Ольгу постепенно оттерли от Браницкого, и она решила не ждать его, а вернуться домой. Было, кажется, около двух часов ночи. Семья рабочего — отец, мать и трое детей комсомольского вида — несла плакат: «Дадим 200 % мужества, 300 % выдержки, 500 % спокойствия». Оркестр Большого театра непрерывно исполнял «Интернационал». Дирижер во фраке, с непокрытой головой, управлял оркестром, высоко и страстно поднимая синие, замерзшие руки.
Когда Ольга, войдя к себе в комнату, открыла окно на улицу, послышались крики: «Сталин!» Толпа кричала и звала: «Сталин! Сталин! Сталин!» — и это был клич силы и чести; он звучал, как «Вперед!» В минуту народной ярости толпа звала своего вождя, и в два часа ночи он пришел из Кремля в Большой театр, чтобы быть вместе с Москвой.
Ольга схватила сынишку на руки и побежала к театру. Ее, как в трамвае, пропускали вперед.
— Где? Где? — спрашивала она.
— Сейчас, сейчас! — отвечали ей со всех сторон. — Вот он, вот!
Она увидела Сталина, когда он подошел совсем близко.
Его спокойная фигура, в наглухо застегнутой простой шинели, в фуражке с мягким козырьком, была проста до слез. В ней не было ничего лишнего и случайного. Лицо Сталина было строго. Он шел, торопясь и часто оборачиваясь к окружавшим его членам Политбюро и правительства, что-то говорил им и показывал рукой на людские толпы.
Ольга не смогла пробраться к театру и вернулась к себе. Включила радио и прилегла на постель. Ее мучило, что она в Москве, а не на Посьете, и те три дня у Шершавина вставали в памяти, как самое яркое и полное счастье.
«Я поступила глупо, мелко. Я не должна была уезжать», повторяла она себе.
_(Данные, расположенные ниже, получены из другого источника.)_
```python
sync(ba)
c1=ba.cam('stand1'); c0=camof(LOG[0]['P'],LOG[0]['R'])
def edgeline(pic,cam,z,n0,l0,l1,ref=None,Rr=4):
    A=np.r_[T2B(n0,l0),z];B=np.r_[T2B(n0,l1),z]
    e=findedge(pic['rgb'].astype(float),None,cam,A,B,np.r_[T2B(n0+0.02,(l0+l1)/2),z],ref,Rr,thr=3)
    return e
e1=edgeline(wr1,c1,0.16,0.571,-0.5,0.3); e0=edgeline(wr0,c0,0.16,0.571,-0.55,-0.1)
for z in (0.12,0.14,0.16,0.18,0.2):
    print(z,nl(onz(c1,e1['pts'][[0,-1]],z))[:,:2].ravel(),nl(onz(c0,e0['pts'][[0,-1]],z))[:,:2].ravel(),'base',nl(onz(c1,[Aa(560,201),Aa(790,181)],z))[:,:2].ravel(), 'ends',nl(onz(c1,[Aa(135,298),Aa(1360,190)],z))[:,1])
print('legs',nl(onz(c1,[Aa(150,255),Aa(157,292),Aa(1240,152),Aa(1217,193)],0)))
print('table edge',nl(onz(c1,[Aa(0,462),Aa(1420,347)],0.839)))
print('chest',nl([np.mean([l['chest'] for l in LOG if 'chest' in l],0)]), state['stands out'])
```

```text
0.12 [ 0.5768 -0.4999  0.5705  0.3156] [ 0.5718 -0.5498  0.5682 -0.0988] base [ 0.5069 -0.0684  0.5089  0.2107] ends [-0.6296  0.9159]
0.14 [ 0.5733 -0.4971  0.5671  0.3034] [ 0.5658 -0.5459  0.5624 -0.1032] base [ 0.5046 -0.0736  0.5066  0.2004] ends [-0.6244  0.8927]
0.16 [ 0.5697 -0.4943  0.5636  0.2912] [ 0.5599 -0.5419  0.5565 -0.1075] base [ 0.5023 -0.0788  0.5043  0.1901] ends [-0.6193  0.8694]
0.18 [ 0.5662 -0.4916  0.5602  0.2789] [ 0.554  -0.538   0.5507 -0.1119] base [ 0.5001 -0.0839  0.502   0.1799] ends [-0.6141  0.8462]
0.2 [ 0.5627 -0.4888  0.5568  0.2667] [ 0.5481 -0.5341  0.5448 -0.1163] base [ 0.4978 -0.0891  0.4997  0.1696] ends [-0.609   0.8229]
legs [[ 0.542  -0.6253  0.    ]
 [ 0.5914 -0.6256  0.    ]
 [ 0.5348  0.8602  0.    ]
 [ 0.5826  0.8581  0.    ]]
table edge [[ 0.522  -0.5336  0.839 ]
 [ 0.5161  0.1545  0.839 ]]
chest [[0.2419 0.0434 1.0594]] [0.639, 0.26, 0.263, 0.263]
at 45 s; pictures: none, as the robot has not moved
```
Пусть бы вошел он сейчас в комнату, как бы она обняла его, как бы прижала к себе!..
И в это время заговорил Сталин. Слова его вошли в пограничный бой, мешаясь с огнем и грохотом снарядов, будя еще не проснувшиеся колхозы на севере и заставляя плакать от радости мужества дехкан в оазисах на Аму-Дарье.